Песня имела оглушительный успех и мгновенно стала шлягером, чему никто не удивлялся, поскольку автором её называли Бориса Николаевича Тимофеева (1899 – 1963), написавшего тексты таких шлягеров, как, например, известный романс на музыку А. Цфасмана «Мне бесконечно жаль своих несбывшихся мечтаний» или не менее популярный «Караван» на музыку Б. Прозоровского, который любила исполнять Изабелла Юрьева:
Мы странно встретились и странно разойдёмся,
Улыбкой нежности роман окончен наш…
Однако в спектакле первые строки сначала звучали несколько иначе:
С вапнярского кичмана
Бежали два уркана,
Бежали два уркана на Одест.
Именно так приводит блатной шлягер Иван Солоневич в мемуарах «Россия в концлагере».

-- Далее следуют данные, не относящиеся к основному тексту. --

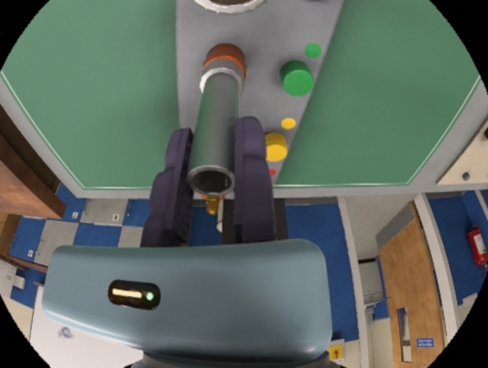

То есть преступники бежали не из Одессы, а в Одессу! Но почему случилась такая метаморфооза? Что касается «вапнярского кичмана», речь идёт о станции Вапнярка под Одессой, где добывали и гасили известь (по-украински – «вапно»). Правда, никакого кичмана здесь отродясь не было: слишком маленький населённый пункт, к 1926 году он насчитывал всего полторы тысячи человек.
Винницкий захватил на станции Бирзула паровоз с несколькими вагонами и решил вернуться на нём в Одессу. Однако руководство одесской «чрезвычайки» перехватило Япончика под Вознесенском. Здесь чекисты устроили засаду в зарослях кукурузы у железнодорожного полотна и закрыли семафор. Чтобы узнать причину остановки, Мишка, его адъютант и жена Лиза сошли с паровоза и направились к будке стрелочника. Неподалеку от неё их всех и перестреляли.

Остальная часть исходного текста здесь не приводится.